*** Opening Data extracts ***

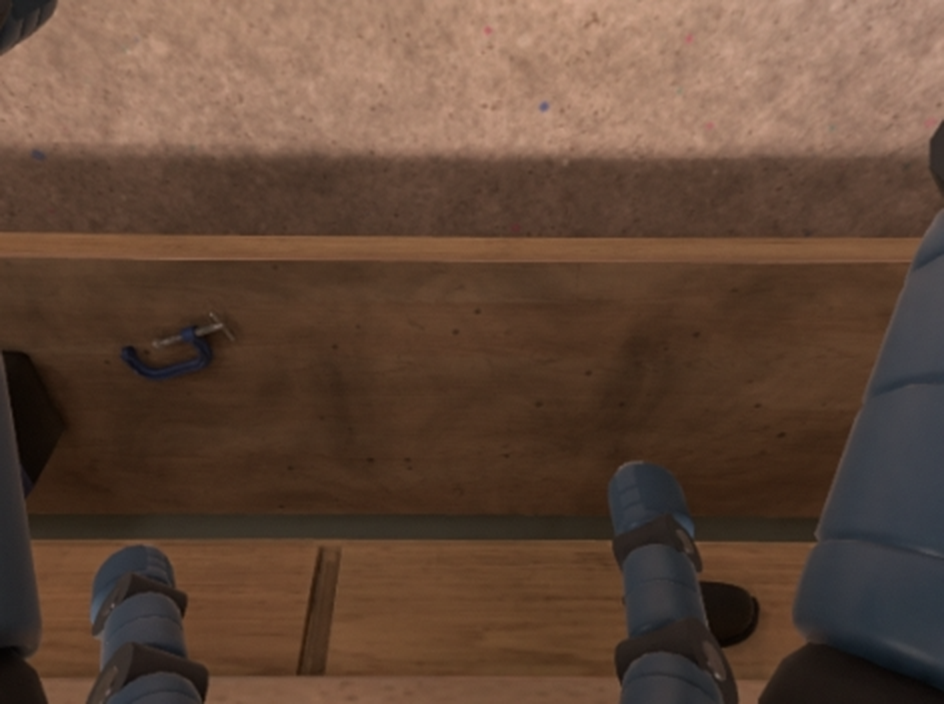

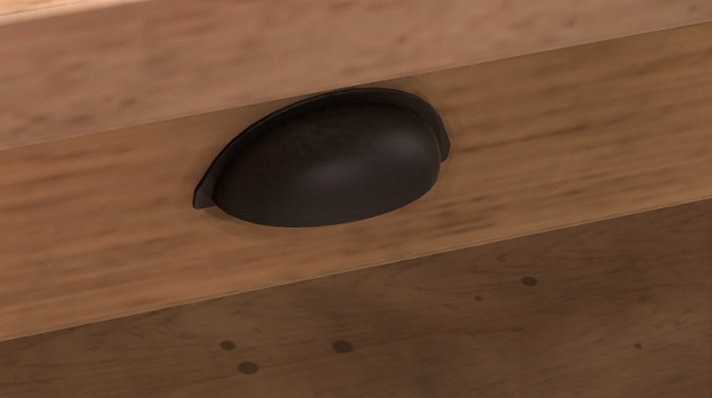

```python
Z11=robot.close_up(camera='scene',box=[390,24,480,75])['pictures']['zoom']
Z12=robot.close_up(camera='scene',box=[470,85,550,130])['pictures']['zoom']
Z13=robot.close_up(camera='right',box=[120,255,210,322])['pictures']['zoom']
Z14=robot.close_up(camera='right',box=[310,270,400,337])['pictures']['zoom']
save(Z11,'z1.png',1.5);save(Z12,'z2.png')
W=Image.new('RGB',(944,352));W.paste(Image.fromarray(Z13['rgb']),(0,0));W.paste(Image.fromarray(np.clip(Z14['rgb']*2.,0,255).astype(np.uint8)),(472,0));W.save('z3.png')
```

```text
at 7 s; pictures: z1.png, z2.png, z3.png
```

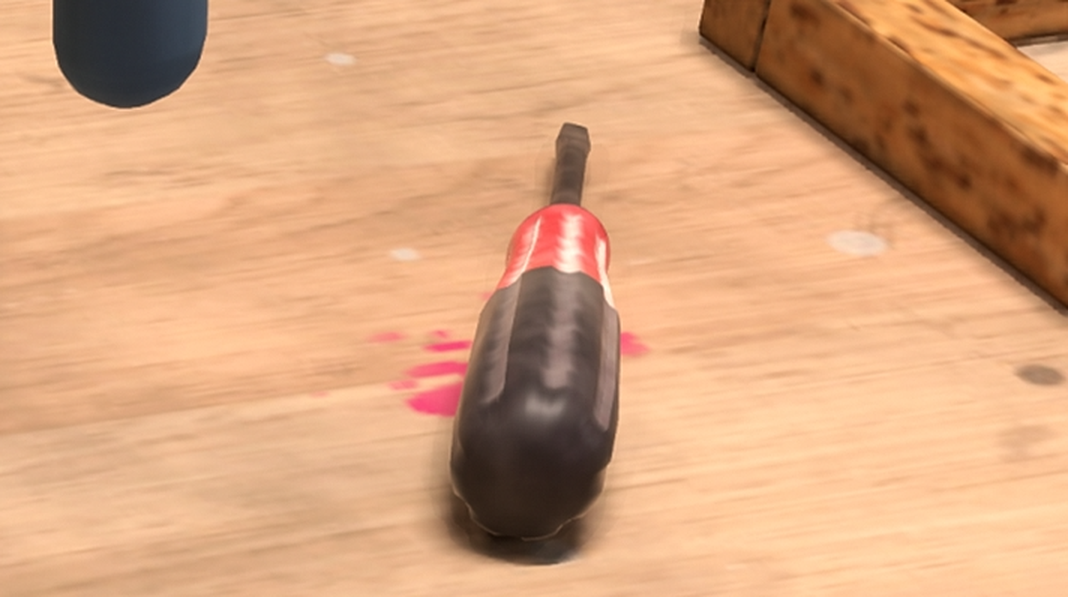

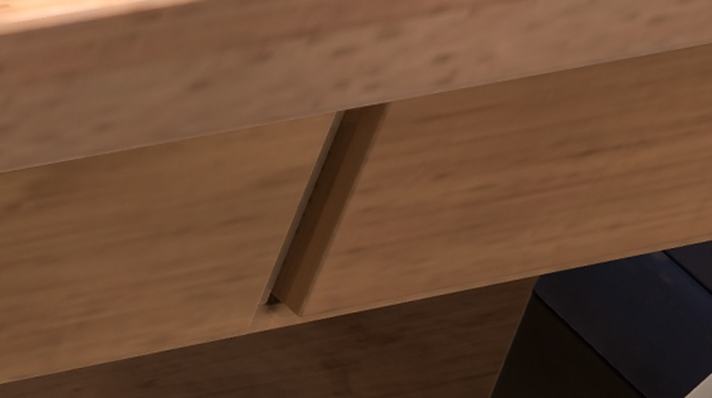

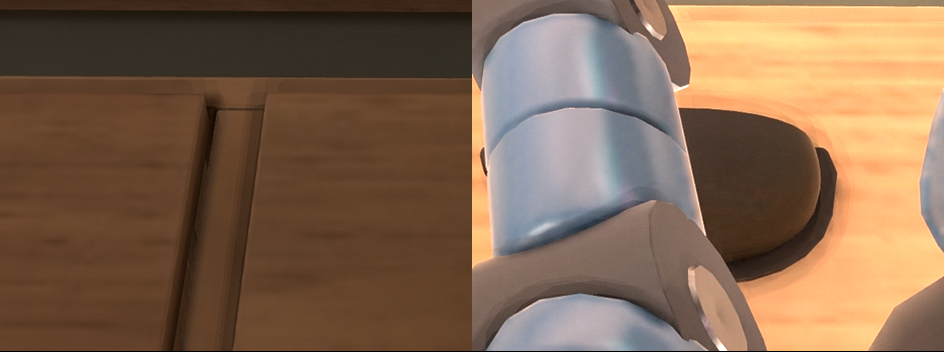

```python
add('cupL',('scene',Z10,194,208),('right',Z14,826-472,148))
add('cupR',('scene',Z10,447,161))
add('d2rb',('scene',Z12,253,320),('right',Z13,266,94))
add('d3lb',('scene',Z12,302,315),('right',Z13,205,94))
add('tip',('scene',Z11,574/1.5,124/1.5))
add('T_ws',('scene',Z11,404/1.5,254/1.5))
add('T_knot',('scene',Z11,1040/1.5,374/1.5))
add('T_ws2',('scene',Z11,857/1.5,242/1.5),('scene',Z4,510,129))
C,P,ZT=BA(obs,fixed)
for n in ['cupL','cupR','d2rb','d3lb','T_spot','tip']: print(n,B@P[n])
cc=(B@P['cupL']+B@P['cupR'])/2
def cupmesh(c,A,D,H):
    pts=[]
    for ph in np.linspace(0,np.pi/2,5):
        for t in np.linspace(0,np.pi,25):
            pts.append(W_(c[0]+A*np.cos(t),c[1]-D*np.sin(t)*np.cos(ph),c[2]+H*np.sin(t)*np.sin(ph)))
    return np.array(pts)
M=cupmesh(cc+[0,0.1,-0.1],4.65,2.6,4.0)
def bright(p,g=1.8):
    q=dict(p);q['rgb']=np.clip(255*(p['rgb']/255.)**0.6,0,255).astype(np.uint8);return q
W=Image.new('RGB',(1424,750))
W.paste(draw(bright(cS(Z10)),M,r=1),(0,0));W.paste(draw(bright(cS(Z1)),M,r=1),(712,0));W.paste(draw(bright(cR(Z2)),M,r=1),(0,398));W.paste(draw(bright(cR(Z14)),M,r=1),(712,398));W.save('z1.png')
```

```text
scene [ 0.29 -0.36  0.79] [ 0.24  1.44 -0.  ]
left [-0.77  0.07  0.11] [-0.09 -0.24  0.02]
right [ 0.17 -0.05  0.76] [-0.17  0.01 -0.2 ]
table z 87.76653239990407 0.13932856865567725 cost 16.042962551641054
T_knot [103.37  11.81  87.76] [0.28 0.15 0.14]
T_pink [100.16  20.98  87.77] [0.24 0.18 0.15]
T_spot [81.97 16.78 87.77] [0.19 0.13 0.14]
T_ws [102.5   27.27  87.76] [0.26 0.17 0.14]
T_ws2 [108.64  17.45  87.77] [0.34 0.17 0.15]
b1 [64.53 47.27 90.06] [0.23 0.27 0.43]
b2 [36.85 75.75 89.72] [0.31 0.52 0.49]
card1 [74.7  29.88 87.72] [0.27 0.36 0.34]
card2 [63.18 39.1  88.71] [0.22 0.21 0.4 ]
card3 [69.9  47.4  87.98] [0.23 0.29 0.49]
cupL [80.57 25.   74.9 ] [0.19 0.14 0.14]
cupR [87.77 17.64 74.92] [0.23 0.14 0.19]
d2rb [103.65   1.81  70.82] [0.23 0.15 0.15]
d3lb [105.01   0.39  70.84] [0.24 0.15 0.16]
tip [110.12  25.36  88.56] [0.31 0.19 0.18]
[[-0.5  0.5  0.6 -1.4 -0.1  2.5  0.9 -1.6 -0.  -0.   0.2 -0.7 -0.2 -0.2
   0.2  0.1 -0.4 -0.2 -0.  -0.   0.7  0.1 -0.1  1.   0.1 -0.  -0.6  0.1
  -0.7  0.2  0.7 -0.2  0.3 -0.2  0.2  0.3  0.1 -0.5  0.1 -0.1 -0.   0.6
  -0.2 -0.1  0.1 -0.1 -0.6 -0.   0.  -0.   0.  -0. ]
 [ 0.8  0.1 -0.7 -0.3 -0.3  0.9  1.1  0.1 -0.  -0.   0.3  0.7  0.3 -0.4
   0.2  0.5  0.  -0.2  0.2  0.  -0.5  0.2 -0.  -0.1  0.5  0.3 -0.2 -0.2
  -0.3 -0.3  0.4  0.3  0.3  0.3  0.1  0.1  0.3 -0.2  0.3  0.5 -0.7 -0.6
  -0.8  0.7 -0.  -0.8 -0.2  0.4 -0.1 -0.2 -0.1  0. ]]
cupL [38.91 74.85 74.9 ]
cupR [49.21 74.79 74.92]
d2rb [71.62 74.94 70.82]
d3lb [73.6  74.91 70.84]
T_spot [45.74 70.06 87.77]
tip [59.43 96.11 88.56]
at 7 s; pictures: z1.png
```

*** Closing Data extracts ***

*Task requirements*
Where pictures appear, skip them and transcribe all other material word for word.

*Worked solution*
```python
Z11=robot.close_up(camera='scene',box=[390,24,480,75])['pictures']['zoom']
Z12=robot.close_up(camera='scene',box=[470,85,550,130])['pictures']['zoom']
Z13=robot.close_up(camera='right',box=[120,255,210,322])['pictures']['zoom']
Z14=robot.close_up(camera='right',box=[310,270,400,337])['pictures']['zoom']
save(Z11,'z1.png',1.5);save(Z12,'z2.png')
W=Image.new('RGB',(944,352));W.paste(Image.fromarray(Z13['rgb']),(0,0));W.paste(Image.fromarray(np.clip(Z14['rgb']*2.,0,255).astype(np.uint8)),(472,0));W.save('z3.png')
```

```text
at 7 s; pictures: z1.png, z2.png, z3.png
```




```python
add('cupL',('scene',Z10,194,208),('right',Z14,826-472,148))
add('cupR',('scene',Z10,447,161))
add('d2rb',('scene',Z12,253,320),('right',Z13,266,94))
add('d3lb',('scene',Z12,302,315),('right',Z13,205,94))
add('tip',('scene',Z11,574/1.5,124/1.5))
add('T_ws',('scene',Z11,404/1.5,254/1.5))
add('T_knot',('scene',Z11,1040/1.5,374/1.5))
add('T_ws2',('scene',Z11,857/1.5,242/1.5),('scene',Z4,510,129))
C,P,ZT=BA(obs,fixed)
for n in ['cupL','cupR','d2rb','d3lb','T_spot','tip']: print(n,B@P[n])
cc=(B@P['cupL']+B@P['cupR'])/2
def cupmesh(c,A,D,H):
    pts=[]
    for ph in np.linspace(0,np.pi/2,5):
        for t in np.linspace(0,np.pi,25):
            pts.append(W_(c[0]+A*np.cos(t),c[1]-D*np.sin(t)*np.cos(ph),c[2]+H*np.sin(t)*np.sin(ph)))
    return np.array(pts)
M=cupmesh(cc+[0,0.1,-0.1],4.65,2.6,4.0)
def bright(p,g=1.8):
    q=dict(p);q['rgb']=np.clip(255*(p['rgb']/255.)**0.6,0,255).astype(np.uint8);return q
W=Image.new('RGB',(1424,750))
W.paste(draw(bright(cS(Z10)),M,r=1),(0,0));W.paste(draw(bright(cS(Z1)),M,r=1),(712,0));W.paste(draw(bright(cR(Z2)),M,r=1),(0,398));W.paste(draw(bright(cR(Z14)),M,r=1),(712,398));W.save('z1.png')
```

```text
scene [ 0.29 -0.36  0.79] [ 0.24  1.44 -0.  ]
left [-0.77  0.07  0.11] [-0.09 -0.24  0.02]
right [ 0.17 -0.05  0.76] [-0.17  0.01 -0.2 ]
table z 87.76653239990407 0.13932856865567725 cost 16.042962551641054
T_knot [103.37  11.81  87.76] [0.28 0.15 0.14]
T_pink [100.16  20.98  87.77] [0.24 0.18 0.15]
T_spot [81.97 16.78 87.77] [0.19 0.13 0.14]
T_ws [102.5   27.27  87.76] [0.26 0.17 0.14]
T_ws2 [108.64  17.45  87.77] [0.34 0.17 0.15]
b1 [64.53 47.27 90.06] [0.23 0.27 0.43]
b2 [36.85 75.75 89.72] [0.31 0.52 0.49]
card1 [74.7  29.88 87.72] [0.27 0.36 0.34]
card2 [63.18 39.1  88.71] [0.22 0.21 0.4 ]
card3 [69.9  47.4  87.98] [0.23 0.29 0.49]
cupL [80.57 25.   74.9 ] [0.19 0.14 0.14]
cupR [87.77 17.64 74.92] [0.23 0.14 0.19]
d2rb [103.65   1.81  70.82] [0.23 0.15 0.15]
d3lb [105.01   0.39  70.84] [0.24 0.15 0.16]
tip [110.12  25.36  88.56] [0.31 0.19 0.18]
[[-0.5  0.5  0.6 -1.4 -0.1  2.5  0.9 -1.6 -0.  -0.   0.2 -0.7 -0.2 -0.2
   0.2  0.1 -0.4 -0.2 -0.  -0.   0.7  0.1 -0.1  1.   0.1 -0.  -0.6  0.1
  -0.7  0.2  0.7 -0.2  0.3 -0.2  0.2  0.3  0.1 -0.5  0.1 -0.1 -0.   0.6
  -0.2 -0.1  0.1 -0.1 -0.6 -0.   0.  -0.   0.  -0. ]
 [ 0.8  0.1 -0.7 -0.3 -0.3  0.9  1.1  0.1 -0.  -0.   0.3  0.7  0.3 -0.4
   0.2  0.5  0.  -0.2  0.2  0.  -0.5  0.2 -0.  -0.1  0.5  0.3 -0.2 -0.2
  -0.3 -0.3  0.4  0.3  0.3  0.3  0.1  0.1  0.3 -0.2  0.3  0.5 -0.7 -0.6
  -0.8  0.7 -0.  -0.8 -0.2  0.4 -0.1 -0.2 -0.1  0. ]]
cupL [38.91 74.85 74.9 ]
cupR [49.21 74.79 74.92]
d2rb [71.62 74.94 70.82]
d3lb [73.6  74.91 70.84]
T_spot [45.74 70.06 87.77]
tip [59.43 96.11 88.56]
at 7 s; pictures: z1.png
```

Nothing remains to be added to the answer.